When working with matrices, understanding their dimensions is key. The dimensions of a matrix are defined by the number of rows and columns it has, typically expressed as "rows x columns." For example, a matrix with 2 rows and 3 columns is a "2x3 matrix". Knowing these dimensions helps us understand how the matrix looks, and more importantly, if certain operations like multiplication are feasible.
Matrix A, as per the exercise, is a 2x2 matrix which means it has 2 rows and 2 columns. This indicates a simple structure where every element can be easily paired with another matrix of matching column and row dimensions.
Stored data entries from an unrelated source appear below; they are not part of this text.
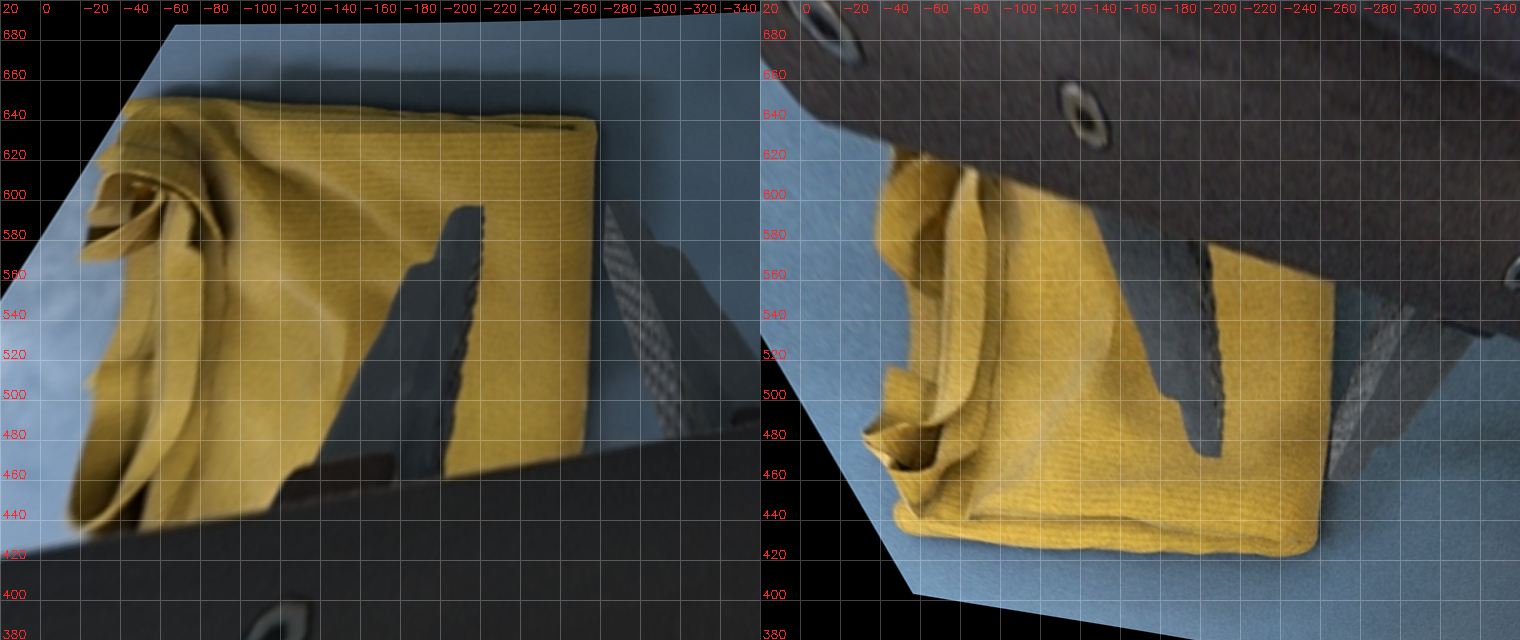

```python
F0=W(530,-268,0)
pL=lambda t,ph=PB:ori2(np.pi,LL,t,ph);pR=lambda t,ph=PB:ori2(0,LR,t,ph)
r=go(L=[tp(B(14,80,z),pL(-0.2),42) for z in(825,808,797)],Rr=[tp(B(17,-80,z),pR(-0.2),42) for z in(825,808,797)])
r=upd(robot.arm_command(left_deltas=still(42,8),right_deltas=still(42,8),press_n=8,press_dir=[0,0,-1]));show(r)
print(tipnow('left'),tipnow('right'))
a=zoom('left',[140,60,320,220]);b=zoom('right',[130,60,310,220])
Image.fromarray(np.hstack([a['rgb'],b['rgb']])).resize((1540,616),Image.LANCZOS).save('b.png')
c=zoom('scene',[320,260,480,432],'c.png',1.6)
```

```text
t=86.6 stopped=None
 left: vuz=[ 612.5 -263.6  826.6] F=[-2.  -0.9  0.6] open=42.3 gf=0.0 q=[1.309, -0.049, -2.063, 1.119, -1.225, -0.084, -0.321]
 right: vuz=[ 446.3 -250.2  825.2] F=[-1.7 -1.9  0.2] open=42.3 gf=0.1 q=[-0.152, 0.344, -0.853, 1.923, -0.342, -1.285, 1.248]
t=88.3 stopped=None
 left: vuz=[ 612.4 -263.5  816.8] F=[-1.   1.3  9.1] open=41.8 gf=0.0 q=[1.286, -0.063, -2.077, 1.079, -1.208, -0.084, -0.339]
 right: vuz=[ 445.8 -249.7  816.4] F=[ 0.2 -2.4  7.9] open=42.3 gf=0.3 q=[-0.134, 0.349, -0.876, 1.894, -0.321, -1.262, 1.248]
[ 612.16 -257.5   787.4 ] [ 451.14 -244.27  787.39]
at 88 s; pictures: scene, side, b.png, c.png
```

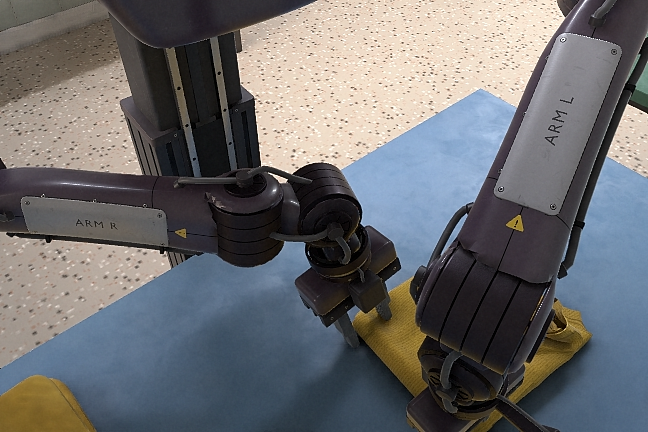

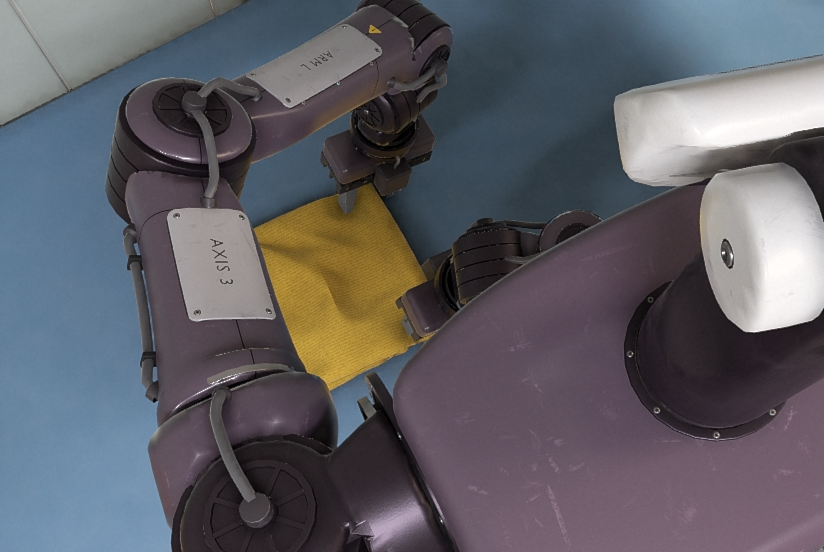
Matrix multiplication isn't always possible, and checking if matrices are compatible for multiplication is a crucial initial step. For two matrices to be multiplied, the number of columns in the first matrix must match the number of rows in the second matrix. This rule ensures connectedness, as each entry in one matrix needs a corresponding entry to multiply in another.
In our example, matrix A has 2 columns, and matrix B has 2 rows, meaning these matrices are compatible. It’s essential to always validate this, because even a perfect-looking setup could face issues if dimensions don’t align. When dimensions do match, as here, you can proceed confidently with the operation.

Matrix multiplication involves some intricate operations but can be broken down into simple repeated steps. First, consider each element in the resulting matrix individually. Each element is calculated by taking a row from the first matrix and a column from the second. Multiply these corresponding elements and add them up.
Use the formula \( (AB)_{ij} = \sum_{k=1}^{n} A_{ik} \times B_{kj} \) for calculating these elements, where \( i \) represents the row index and \( j \) the column index in the resulting matrix. This method is repetitive across the matrix, ensuring each element in the new matrix is accurately created.
Practice this by walking through the matrix row by row and column by column.

The outcome of matrix multiplication is another matrix, often with a different dimension than the original matrices, reflecting the crossed rows and columns. In our exercise, the operation \( AB \) results in a 2x2 matrix, which matches the row count of matrix A and the column count of matrix B, confirming the successful multiplication as expected.
The resulting matrix is given by \[ AB = \begin{bmatrix} -800 & 500 \ -300 & 800 \end{bmatrix} \]. Here, each element has been systematically produced by applying the multiplication rule across every row-column pair. It's important to review the process for each element to ensure all operations were executed correctly.
This reinforced understanding can help in verifying results and reinforcing conceptual clarity.